There is the theological insight arising out of Augustine which locates our humanity in Adam and in Christ in the following way. Man or Adam, that is to say our humanity, before the fall was able not to sin (posse non peccare). Our humanity after the fall was not able not to sin (non posse non peccare). Our humanity as fully redeemed in Christ is not able to sin (non posse peccare). What Christ has done for our humanity is perfect and complete though it has yet to be fully realized in us. Such is the pilgrimage of our souls to God.
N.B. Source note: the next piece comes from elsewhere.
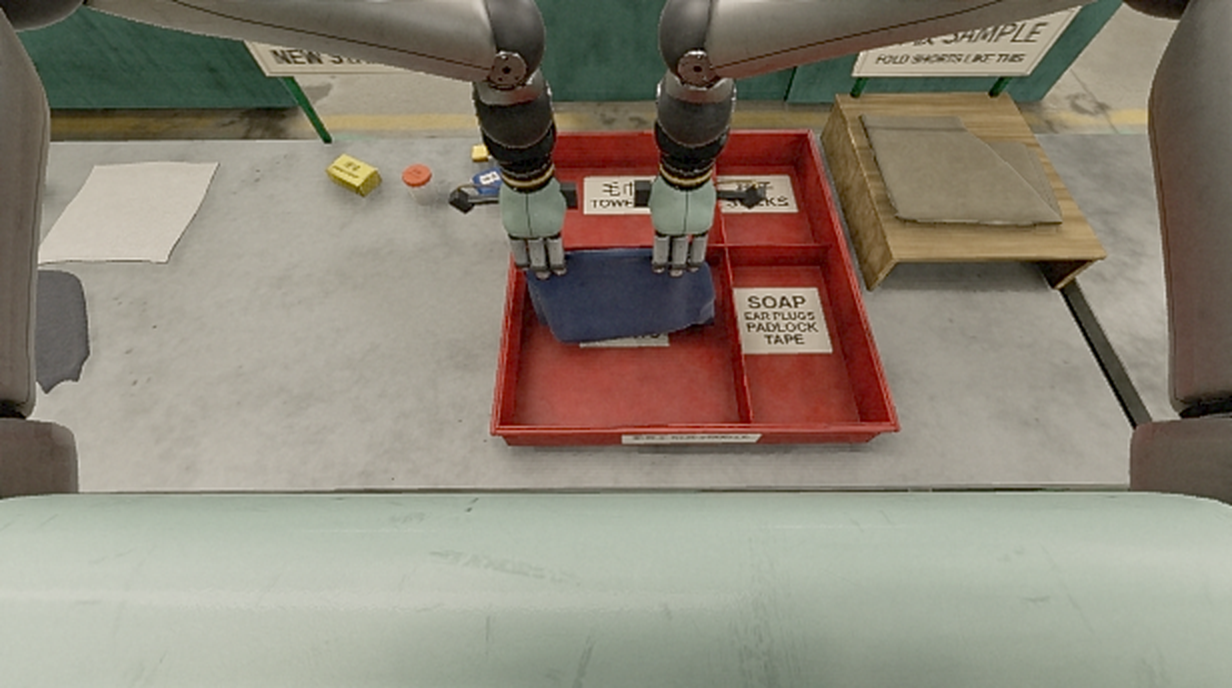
There is another equally literalist complaint, too, about this Prayer. It is suggested, famously by a liturgical scholar, Dom Gregory Dix, in an enormously influential work called The Shape of the Liturgy, that this prayer commits us to “pray[ing] medieval speculations” that imply that the sacrament is divided between what the consecrated bread, signifying the flesh or body of Christ, does and what the consecrated wine, signifying the blood of Christ, accomplishes: the one washing our sinful bodies; the other washing our souls. This overlooks a minor but important teaching known as the Doctrine of Concomitance which means that the whole power of the Sacrament, the means of participating in Christ, is present in both aspects of the Sacrament. The whole is received in either of the parts, as it were. There is a deeper and more spiritual understanding about how Christ’s life and saving work takes shape in us. Such is poetry. Such is theology.
The humility of Christ is the hope of our exaltation. He lifts us up. Humility is not only the condition of our access to God; it is also our exaltation, even more, it is our actual participation in the life and work of Christ. In our humility our wills are one with God’s will. We are open to what he wants for us. What he wants is his life in us and we in him.